もうLOVEっ! ハニー!
第14章 思惑シャッフル
ライブ会場に着き、開演まで二時間あるのを確認してから物販に並ぶ。
照りつける陽光と人の密集から生まれる熱に、持参したペットボトルが早々に空になる。
Tシャツにリストバンド、会場限定アルバムは鉄則として、バンドロゴのバッグチャーム、ロゴ入りメガネケースに心が揺れる。
どちらも買うには財布が許さない。
やはりここはメガネケースか。
「尚哉、先に向こうのベンチにいる。自販機でなんか飲みたいのある?」
「スポドリならなんでもいい」
予想セトリを詰め込んだプレイヤーを取り出しイヤホンをつける。
今後のグッズリリースを確認しようと携帯を取りだして、電源を入れる。
ー今年も帰ってこないのかー
通知画面に貼り付けられたメッセージに、ズキンと頭が痛んだ。
急いでスライドして通知を消す。
家族。
交流。
トラブル。
因縁。
そうしたものから逃げるために華海都寮に逃げた。
あの新入生のように家族に知らされる恐怖だけは避けて卒業したい。
「俺はあの人みたいにはならない。俺はあの人みたいにはならない」
気づくと呪文のように唱えており、周りからの好奇な視線に急いで口を塞いで平静を装う。
今日はライブだぞ。
このために生きてるんだから。
変なことは考えるな。
あの人はもう人生に関わることは無い。
葬式くらいは出てやるかもしれないけど、俺の人生に口出しはさせない。
子どもを不幸にする親など反面教師でもごめんだ。
「どちらの商品になさいますか」
やっと来た順番に、ついバッグチャームとメガネケース両方をオーダーしていた。
開場時間になり、アリーナの指定ブロックに向かう波に乗る。
「尚哉はさ、音楽の道に行かないの」
まだあと一時間待たなければならないので、マリケンが新たな話題を投げる。
携帯の電源を切ってから思案する。
「んー。
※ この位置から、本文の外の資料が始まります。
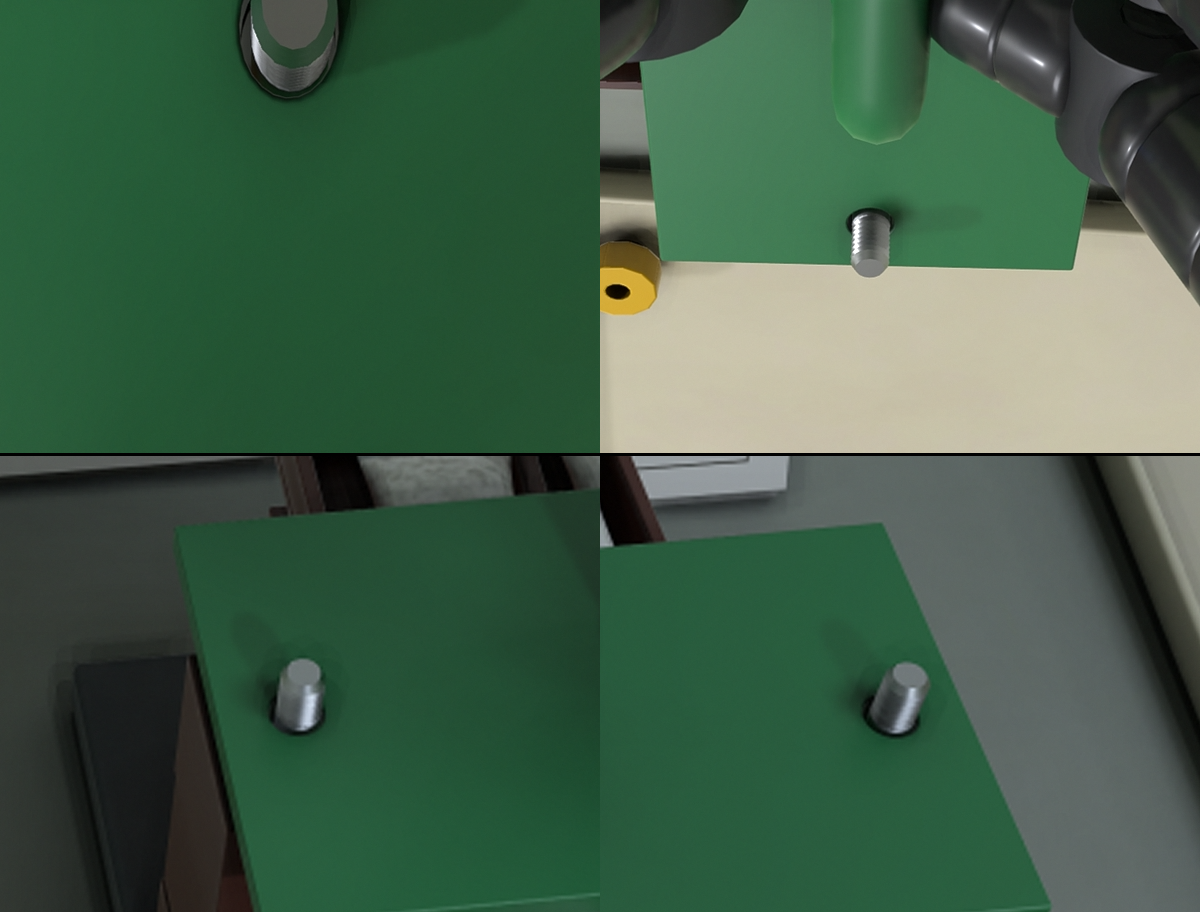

マリケンみたいに作曲とかできるならともかく、歌も楽器もやれないしな」
「奈己とか蘭先輩に聞いてみたらいいのに」
「ピアノにバイオリンはハードル高ぇし。あの二人に教わんのはくすぐったすぎ。マリケンこそ進路決まってんの」
「やっぱ調理専門かなあ」
「ブレないねえ」
「先輩たちはさ、どうするんだろうね」
そこを話すための前フリだったのかと察する。
個性派ぞろいの三年生。
中でも気になるのは岳斗と美弥。